The launch of iPhone 6
and iPhone 6 Plus - and the latter's massive 5.5-inch screen - appear to prove
Apple founder Steve Jobs was completely wrong when he said in 2010 "no
one" would want to buy a phone with a big screen.
Apple launched its new phone with 4.7- and
5.5-inch screens for a reason: Rival companies, particularly Samsung, have
spent the past two years building a market in a space that Apple ignored - the
market for people who want big, bright screens that are great for consuming
media and doing work.
To recap: Jobs launched iPhone and its
initial updates with a 3.5-inch screen. When the iPhone 4 ran into trouble
because it appeared to drop calls when users held it the "wrong" way,
Jobs held a news conference. He was asked, why not just make the phone bigger,
so that the antenna might have more space within the device and thus get better
reception?
He replied that he disliked the new crop of
bigger phones from Samsung et al. "You can't get your hand around
it," he said, "no one's going to buy that." He also derided big
phones as "Hummers."
By 2013, however, executives within Apple
began to rethink that. Internal documents from that time show that iPhone sales
growth was slowing, even though the market as a whole was growing. All the
growth was in the sub-$300 price range and among phones with screens bigger
than 4 inches. "Consumers want what we don't have," was the title of
one slide in the documents.
Another document showed that Apple's own
customers placed the small screen size of the iPhone 5, 5C, and 5S among their
top complaints about the devices.
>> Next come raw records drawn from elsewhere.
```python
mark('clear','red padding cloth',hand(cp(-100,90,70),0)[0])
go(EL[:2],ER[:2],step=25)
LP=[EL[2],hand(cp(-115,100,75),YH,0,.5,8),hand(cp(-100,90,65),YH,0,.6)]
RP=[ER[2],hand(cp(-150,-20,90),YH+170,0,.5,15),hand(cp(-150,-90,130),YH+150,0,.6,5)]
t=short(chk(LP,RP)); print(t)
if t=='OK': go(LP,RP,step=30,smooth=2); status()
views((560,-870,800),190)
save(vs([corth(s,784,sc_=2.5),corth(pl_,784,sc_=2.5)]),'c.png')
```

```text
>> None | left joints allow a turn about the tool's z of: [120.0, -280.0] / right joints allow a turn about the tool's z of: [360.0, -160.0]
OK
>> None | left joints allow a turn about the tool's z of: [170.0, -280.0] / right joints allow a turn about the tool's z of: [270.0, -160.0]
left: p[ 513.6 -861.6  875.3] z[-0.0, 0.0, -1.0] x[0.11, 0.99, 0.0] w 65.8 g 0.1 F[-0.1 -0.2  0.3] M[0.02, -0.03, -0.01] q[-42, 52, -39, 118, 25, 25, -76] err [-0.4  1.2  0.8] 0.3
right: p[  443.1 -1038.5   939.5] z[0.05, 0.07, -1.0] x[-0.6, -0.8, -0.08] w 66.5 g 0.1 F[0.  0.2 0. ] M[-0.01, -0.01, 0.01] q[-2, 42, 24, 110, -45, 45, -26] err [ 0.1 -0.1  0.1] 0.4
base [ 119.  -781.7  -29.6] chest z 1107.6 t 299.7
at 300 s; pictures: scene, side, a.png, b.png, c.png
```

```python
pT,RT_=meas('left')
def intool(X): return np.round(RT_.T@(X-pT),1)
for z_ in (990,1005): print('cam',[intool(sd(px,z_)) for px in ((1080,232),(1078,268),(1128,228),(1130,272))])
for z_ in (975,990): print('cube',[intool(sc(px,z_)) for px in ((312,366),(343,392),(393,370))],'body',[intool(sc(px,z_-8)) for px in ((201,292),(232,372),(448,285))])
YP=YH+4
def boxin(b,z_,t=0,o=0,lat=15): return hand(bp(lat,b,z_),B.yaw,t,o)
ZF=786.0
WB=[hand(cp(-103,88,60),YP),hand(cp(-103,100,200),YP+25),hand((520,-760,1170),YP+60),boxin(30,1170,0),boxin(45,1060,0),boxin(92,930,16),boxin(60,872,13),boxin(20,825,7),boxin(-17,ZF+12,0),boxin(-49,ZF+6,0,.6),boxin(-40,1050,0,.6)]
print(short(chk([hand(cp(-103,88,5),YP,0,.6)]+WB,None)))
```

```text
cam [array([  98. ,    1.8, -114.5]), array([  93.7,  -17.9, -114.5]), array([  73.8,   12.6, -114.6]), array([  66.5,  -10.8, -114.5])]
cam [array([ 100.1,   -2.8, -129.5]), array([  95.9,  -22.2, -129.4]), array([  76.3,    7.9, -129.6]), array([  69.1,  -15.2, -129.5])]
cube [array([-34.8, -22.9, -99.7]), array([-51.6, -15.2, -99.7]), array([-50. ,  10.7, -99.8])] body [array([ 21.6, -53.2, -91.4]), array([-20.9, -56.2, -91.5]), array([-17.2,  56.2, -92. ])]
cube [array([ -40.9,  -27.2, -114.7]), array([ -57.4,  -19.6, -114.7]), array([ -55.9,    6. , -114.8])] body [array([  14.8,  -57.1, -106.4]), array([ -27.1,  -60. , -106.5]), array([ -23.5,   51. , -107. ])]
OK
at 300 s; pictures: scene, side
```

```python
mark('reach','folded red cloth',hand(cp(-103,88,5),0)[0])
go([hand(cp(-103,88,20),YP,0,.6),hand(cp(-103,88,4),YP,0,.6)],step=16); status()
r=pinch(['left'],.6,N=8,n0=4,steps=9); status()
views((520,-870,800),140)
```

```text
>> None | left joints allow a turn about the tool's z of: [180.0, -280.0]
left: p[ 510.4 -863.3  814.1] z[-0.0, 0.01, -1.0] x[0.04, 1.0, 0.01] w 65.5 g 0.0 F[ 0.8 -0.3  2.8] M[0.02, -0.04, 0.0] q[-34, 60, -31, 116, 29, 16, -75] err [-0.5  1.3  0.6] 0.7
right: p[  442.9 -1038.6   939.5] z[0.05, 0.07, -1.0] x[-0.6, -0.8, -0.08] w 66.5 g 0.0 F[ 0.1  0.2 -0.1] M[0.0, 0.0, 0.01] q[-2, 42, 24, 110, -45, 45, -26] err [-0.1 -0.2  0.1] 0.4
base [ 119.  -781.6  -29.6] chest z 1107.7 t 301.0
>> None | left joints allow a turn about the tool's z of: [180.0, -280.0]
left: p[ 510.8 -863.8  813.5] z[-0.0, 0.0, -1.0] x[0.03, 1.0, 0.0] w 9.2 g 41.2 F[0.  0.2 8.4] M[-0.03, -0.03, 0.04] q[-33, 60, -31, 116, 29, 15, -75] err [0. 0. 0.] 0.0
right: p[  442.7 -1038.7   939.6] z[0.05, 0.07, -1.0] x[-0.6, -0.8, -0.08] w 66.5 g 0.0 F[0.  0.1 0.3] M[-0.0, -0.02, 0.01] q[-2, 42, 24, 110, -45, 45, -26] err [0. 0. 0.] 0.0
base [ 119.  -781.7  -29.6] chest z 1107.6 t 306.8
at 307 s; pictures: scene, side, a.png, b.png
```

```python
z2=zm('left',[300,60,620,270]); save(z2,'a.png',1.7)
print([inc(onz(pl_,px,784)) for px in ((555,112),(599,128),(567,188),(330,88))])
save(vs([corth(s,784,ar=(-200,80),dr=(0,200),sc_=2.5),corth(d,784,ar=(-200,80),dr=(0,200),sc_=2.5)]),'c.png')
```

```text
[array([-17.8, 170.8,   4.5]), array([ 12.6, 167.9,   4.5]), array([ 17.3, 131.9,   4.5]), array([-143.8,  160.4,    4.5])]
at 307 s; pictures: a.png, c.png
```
The iPhone's small screen size actually
seemed to be a liability for Apple, not - as Jobs argued three years earlier -
an advantage.
(The leading big-screen devices in this
market were, of course, Samsung's Galaxy S and Note phones, with their
5-inch-plus screens. The Note 4 now comes in a 5.7-inch size. It's an
interesting exercise to ask Note owners how they like their big screens and
whether they would ever consider going back to an iPhone-size 4-inch model. You
will find the answer is always "no" - consumers love big screens.)
So it is notable that both the new iPhone 6
models are big-screen phones, of 4.7 and 5.5 inches. There is no "iPhone 6
Mini," giving people the option of a Jobsian 3.5-inch screen. Samsung
poured scorn on Jobs in a piece of marketing fluff released to counter the
iPhone 6 launch. It produced this graphic, which actually misquotes Jobs as
saying "No one is going to buy a big phone."
The response underlines one of the strangest
things about Jobs' big-screen error. When the iPhone became a huge hit at its
launch in 2007, with a 3.5-inch screen, its screen at the time was itself one
of the biggest displays on the market.
Consumers were used to candy-bar phones from
Nokia, on which most of the device was given over to the keypad and the screen
had room for little more than a name and a number. BlackBerry was still huge at
the time, one of the reasons being that it had a screen that was a little
larger than a Nokia candy bar, and you could type emails onto it.
The original iPhone provided even more real
estate than that, letting people consume real media and apps. In hindsight,
it's not weird that Jobs might have been wrong about consumer preference for
screen sizes in the four years following his death. Rather, it's weird that he
didn't acknowledge that the iPhone's (relatively) big screen size was actually
driving its popularity while he was alive. The iPhone (at launch) was the
biggest screen on the market. Jobs didn't seem to see that as the key.